I’m not a fan of large sweeping apocalyptic statements, but here’s one for you: the current fascination with possible worlds, an infinite number of alternative universes, is death to narrative. Death to narrative because our stories draw their power chiefly from the limits of our lives. If death is the mother of beauty, limit is the mother of story. I’m not sure why or how the makers of Lost got caught up in this — in the recent reboot of Star Trek it seems that J. J. Abrams glommed on to it because it offers infinite expansion of the franchise: one world in which Kirk and Spock are enemies, another in which they are best friends, several in which they die young, a few in which they live to a ripe old age. . . .

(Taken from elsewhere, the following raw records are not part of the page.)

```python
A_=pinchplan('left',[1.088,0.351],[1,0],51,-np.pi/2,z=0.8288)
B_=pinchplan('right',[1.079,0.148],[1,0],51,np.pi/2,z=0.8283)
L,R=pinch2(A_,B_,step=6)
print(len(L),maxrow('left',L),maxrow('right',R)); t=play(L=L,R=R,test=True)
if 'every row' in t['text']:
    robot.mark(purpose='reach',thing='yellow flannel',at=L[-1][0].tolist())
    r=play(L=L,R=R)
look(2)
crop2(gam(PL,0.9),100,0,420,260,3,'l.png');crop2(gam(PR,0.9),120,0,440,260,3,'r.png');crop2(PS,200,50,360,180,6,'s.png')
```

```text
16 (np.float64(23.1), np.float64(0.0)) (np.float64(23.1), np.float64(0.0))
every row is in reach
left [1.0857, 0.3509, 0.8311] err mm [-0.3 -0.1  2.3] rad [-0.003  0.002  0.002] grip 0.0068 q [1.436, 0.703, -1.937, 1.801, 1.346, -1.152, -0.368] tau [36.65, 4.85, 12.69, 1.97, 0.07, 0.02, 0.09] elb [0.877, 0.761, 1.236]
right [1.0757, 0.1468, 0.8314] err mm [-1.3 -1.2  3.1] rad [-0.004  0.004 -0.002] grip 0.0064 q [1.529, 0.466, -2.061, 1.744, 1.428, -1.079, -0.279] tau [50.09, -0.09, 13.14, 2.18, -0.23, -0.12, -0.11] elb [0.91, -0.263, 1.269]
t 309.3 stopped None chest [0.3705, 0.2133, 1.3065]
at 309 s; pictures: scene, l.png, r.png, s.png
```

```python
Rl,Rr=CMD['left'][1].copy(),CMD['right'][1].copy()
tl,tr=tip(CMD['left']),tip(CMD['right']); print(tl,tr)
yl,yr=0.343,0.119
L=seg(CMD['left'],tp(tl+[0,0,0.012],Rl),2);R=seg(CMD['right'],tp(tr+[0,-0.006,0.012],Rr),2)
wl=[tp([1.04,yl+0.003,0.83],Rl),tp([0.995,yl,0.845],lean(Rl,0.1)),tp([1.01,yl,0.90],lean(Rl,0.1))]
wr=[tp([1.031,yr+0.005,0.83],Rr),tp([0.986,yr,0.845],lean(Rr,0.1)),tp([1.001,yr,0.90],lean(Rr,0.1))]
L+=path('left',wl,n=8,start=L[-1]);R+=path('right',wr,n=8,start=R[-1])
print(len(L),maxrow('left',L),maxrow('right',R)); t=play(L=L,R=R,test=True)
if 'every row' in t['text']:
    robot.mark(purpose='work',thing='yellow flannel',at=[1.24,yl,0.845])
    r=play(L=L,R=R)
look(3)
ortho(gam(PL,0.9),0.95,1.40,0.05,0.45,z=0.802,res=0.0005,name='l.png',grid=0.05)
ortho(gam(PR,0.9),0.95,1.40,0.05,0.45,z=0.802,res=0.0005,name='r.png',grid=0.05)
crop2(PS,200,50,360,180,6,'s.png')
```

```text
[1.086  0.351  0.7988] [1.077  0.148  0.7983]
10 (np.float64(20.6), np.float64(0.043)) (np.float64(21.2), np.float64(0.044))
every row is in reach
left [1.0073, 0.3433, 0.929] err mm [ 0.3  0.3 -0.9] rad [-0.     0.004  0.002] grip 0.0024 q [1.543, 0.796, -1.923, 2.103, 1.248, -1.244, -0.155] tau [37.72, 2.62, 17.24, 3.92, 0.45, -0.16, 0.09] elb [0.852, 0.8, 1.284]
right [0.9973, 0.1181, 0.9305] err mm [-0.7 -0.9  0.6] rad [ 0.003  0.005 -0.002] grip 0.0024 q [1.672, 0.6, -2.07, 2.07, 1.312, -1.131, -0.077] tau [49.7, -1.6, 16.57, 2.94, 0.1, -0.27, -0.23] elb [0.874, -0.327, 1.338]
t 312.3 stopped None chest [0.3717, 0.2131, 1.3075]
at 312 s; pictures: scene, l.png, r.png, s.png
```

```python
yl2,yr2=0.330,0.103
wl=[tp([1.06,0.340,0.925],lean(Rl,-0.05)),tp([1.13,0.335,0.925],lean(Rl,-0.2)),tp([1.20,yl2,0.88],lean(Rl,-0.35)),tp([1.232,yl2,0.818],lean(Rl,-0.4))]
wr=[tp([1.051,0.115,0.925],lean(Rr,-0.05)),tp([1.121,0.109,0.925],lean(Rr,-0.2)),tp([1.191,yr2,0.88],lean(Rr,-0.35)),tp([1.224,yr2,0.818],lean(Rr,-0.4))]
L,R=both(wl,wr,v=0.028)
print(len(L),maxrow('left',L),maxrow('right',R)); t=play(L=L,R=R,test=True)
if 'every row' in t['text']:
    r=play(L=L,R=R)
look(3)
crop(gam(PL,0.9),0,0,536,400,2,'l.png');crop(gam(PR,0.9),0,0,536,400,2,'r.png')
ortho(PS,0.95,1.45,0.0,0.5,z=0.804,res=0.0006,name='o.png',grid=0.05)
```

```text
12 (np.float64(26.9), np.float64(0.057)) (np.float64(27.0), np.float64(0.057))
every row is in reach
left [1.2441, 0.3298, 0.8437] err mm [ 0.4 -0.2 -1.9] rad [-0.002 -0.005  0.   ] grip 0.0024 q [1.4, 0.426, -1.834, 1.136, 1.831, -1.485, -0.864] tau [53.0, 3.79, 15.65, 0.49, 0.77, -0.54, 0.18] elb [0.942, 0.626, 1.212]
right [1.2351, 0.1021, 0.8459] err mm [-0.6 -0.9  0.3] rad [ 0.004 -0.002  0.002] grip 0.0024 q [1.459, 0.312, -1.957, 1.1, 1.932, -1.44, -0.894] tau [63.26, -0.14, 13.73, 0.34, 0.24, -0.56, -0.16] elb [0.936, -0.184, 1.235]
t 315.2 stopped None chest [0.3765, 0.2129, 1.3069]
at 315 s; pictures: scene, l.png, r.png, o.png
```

But whatever one’s reasons for embracing this model, it renders every particular story vacuous. Why weep when Lear enters, bearing the dead Cordelia in his arms, or when Juliet awakens from her drug-induced sleep to find Romeo dead? Much easier to turn our eyes to those alternate worlds in which Lear and Cordelia crush their enemies, and Romeo and Juliet unite the houses of Montague and Capulet, world without end, amen. Or, rather, world that goes on until we get bored again and decide we want a bloodier cosmos, just for a change.